If you are pregnant, there is no doubt you are familiar, to some extent, with the risks and complications that may be present should you experience vaginal bleeding while pregnant, especially in the later part of your pregnancy. For many women, vaginal bleeding during pregnancy can represent a variety of complications but, for those women who experience vaginal bleeding in the late stage of pregnancy, there is fantastic cause for anxiety as, often, this is attributed to a complication of the placenta, specifically placental abruption.

Placental abruption is a common concern among women who experience bleeding behind in pregnancy especially for women who are close to pregnancy term. When bleeding is evident, it is vital to seek the advice of a healthcare professional to determine not only the cause and origin of your pregnancy complication but also to monitor and manage the amount of blood lost. Without proper medical intervention, a pregnant woman’s health can be compromised, resulting in extremely low blood pressure, known as hypotension, and irregular heart beat. In the case of placental abruption, delivery can occur at any time beginning from the 36 week of gestation, placing the newborn at risk for premature delivery.
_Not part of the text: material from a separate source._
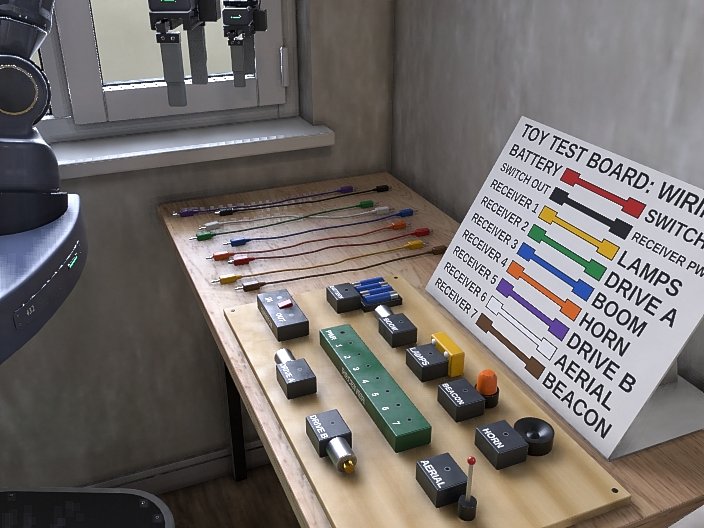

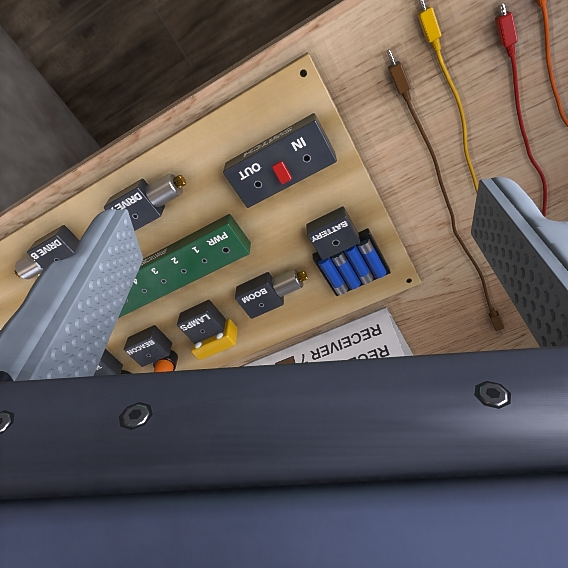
So, what could be the causes of vaginal bleeding and placental abruption? For some women the cause of vaginal bleeding and placental abruption may be attributed to lifestyle choices including tobacco use or use of illegal recreational drugs such as cocaine. For women who experienced a placental abruption in a prior pregnancy, there is a greater risk for abruption in subsequent deliveries.

The signs of complications associated with placental abruption usually start as vaginal bleeding in the third trimester with many women reporting a significant amount of blood loss after sexual intercourse or when blood pressure increases. With blood loss of this nature occurring after 36 weeks gestation, it is principal to seek out the immediate attention of your healthcare professional.

In terms of immediate management of placental abruption, women who experience bleeding in the third trimester will usually present to the healthcare facility with complications also associated with fetal distress. As a result, your obstetrician’s goal will be to resolve any blood pressure complications you may be experiencing and then to stabilize the distress of the fetus. Because the greatest risk for a woman with placental abruption involves the premature delivery of an infant or, in rare cases, death of an infant, your obstetrician may want to perform an emergency c-section even when prematurity is a worry.

As with any pregnancy complication, it is vital to obtain early diagnosis and treatment from your obstetrician. In situations where third trimester vaginal bleeding is present, your obstetrician will need to be consulted immediately as this may be an indication of a more severe pregnancy complication, including placental abruption. When confirmed as placental abruption, it may be indispensable to manage the complication with rest, medications and possible c-section delivery of the premature infant.